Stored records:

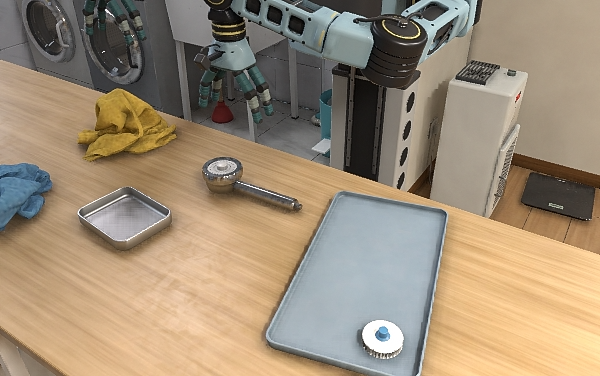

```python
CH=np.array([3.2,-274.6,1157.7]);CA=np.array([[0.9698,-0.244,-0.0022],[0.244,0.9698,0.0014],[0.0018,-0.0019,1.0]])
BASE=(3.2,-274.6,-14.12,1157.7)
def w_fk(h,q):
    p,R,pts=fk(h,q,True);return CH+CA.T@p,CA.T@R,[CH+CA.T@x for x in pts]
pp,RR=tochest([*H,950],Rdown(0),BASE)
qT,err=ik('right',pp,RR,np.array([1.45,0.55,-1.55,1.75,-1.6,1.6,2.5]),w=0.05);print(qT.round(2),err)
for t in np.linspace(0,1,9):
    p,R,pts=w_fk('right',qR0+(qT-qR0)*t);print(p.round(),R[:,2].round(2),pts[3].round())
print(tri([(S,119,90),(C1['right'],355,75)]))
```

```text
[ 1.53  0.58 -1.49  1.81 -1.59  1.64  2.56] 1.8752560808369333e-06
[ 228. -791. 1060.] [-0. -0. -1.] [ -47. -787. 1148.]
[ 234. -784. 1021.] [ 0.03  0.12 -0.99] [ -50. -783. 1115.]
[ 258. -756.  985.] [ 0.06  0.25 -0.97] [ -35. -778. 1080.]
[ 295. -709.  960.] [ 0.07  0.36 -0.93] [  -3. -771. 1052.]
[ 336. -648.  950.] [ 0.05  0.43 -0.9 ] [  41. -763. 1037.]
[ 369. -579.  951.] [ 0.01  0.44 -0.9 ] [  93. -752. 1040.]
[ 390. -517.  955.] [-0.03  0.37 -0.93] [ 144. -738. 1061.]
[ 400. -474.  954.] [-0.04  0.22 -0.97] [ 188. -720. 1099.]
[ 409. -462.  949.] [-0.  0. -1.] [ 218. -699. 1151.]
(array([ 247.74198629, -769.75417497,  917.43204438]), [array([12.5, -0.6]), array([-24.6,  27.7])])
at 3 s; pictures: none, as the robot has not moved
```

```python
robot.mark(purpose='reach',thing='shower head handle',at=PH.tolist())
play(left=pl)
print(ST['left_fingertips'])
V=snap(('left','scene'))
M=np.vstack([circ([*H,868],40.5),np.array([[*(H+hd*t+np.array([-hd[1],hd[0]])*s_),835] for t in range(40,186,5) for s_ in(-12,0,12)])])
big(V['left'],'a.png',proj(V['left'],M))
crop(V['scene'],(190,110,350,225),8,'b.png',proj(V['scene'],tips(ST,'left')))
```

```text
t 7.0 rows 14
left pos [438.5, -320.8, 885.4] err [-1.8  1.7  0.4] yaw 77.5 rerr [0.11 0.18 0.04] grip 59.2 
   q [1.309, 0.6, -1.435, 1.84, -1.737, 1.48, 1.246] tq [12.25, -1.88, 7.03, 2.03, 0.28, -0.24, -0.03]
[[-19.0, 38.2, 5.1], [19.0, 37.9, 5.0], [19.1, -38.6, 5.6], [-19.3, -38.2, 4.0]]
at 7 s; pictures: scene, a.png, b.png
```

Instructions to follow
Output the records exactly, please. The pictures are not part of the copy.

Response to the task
```python
CH=np.array([3.2,-274.6,1157.7]);CA=np.array([[0.9698,-0.244,-0.0022],[0.244,0.9698,0.0014],[0.0018,-0.0019,1.0]])
BASE=(3.2,-274.6,-14.12,1157.7)
def w_fk(h,q):
    p,R,pts=fk(h,q,True);return CH+CA.T@p,CA.T@R,[CH+CA.T@x for x in pts]
pp,RR=tochest([*H,950],Rdown(0),BASE)
qT,err=ik('right',pp,RR,np.array([1.45,0.55,-1.55,1.75,-1.6,1.6,2.5]),w=0.05);print(qT.round(2),err)
for t in np.linspace(0,1,9):
    p,R,pts=w_fk('right',qR0+(qT-qR0)*t);print(p.round(),R[:,2].round(2),pts[3].round())
print(tri([(S,119,90),(C1['right'],355,75)]))
```

```text
[ 1.53  0.58 -1.49  1.81 -1.59  1.64  2.56] 1.8752560808369333e-06
[ 228. -791. 1060.] [-0. -0. -1.] [ -47. -787. 1148.]
[ 234. -784. 1021.] [ 0.03  0.12 -0.99] [ -50. -783. 1115.]
[ 258. -756.  985.] [ 0.06  0.25 -0.97] [ -35. -778. 1080.]
[ 295. -709.  960.] [ 0.07  0.36 -0.93] [  -3. -771. 1052.]
[ 336. -648.  950.] [ 0.05  0.43 -0.9 ] [  41. -763. 1037.]
[ 369. -579.  951.] [ 0.01  0.44 -0.9 ] [  93. -752. 1040.]
[ 390. -517.  955.] [-0.03  0.37 -0.93] [ 144. -738. 1061.]
[ 400. -474.  954.] [-0.04  0.22 -0.97] [ 188. -720. 1099.]
[ 409. -462.  949.] [-0.  0. -1.] [ 218. -699. 1151.]
(array([ 247.74198629, -769.75417497,  917.43204438]), [array([12.5, -0.6]), array([-24.6,  27.7])])
at 3 s; pictures: none, as the robot has not moved
```

```python
robot.mark(purpose='reach',thing='shower head handle',at=PH.tolist())
play(left=pl)
print(ST['left_fingertips'])
V=snap(('left','scene'))
M=np.vstack([circ([*H,868],40.5),np.array([[*(H+hd*t+np.array([-hd[1],hd[0]])*s_),835] for t in range(40,186,5) for s_ in(-12,0,12)])])
big(V['left'],'a.png',proj(V['left'],M))
crop(V['scene'],(190,110,350,225),8,'b.png',proj(V['scene'],tips(ST,'left')))
```

```text
t 7.0 rows 14
left pos [438.5, -320.8, 885.4] err [-1.8  1.7  0.4] yaw 77.5 rerr [0.11 0.18 0.04] grip 59.2 
   q [1.309, 0.6, -1.435, 1.84, -1.737, 1.48, 1.246] tq [12.25, -1.88, 7.03, 2.03, 0.28, -0.24, -0.03]
[[-19.0, 38.2, 5.1], [19.0, 37.9, 5.0], [19.1, -38.6, 5.6], [-19.3, -38.2, 4.0]]
at 7 s; pictures: scene, a.png, b.png
```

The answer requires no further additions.